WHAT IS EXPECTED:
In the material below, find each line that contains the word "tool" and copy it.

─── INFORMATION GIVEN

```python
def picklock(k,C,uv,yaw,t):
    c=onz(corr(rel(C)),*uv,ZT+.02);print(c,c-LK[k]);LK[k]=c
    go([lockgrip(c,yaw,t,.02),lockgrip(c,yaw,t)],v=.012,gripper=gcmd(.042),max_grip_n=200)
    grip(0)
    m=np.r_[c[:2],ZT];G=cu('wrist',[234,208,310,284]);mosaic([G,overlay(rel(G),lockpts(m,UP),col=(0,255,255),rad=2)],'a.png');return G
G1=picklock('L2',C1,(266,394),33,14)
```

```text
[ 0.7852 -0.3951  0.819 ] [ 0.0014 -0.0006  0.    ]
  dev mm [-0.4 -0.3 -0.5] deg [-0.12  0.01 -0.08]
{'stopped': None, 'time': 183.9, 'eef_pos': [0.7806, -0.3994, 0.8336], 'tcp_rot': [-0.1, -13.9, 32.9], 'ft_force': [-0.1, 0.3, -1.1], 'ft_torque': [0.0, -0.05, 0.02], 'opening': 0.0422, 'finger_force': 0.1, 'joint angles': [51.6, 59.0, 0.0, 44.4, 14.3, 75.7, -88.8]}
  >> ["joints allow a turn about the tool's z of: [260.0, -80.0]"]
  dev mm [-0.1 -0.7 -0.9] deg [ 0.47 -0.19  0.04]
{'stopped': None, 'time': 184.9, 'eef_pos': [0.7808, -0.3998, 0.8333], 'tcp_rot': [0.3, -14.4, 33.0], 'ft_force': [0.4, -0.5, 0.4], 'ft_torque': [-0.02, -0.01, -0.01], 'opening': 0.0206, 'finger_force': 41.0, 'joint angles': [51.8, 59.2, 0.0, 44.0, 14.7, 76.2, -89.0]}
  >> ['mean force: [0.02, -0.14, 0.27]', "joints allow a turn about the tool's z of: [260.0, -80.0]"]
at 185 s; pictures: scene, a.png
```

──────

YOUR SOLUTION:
  >> ["joints allow a turn about the tool's z of: [260.0, -80.0]"]
  >> ['mean force: [0.02, -0.14, 0.27]', "joints allow a turn about the tool's z of: [260.0, -80.0]"]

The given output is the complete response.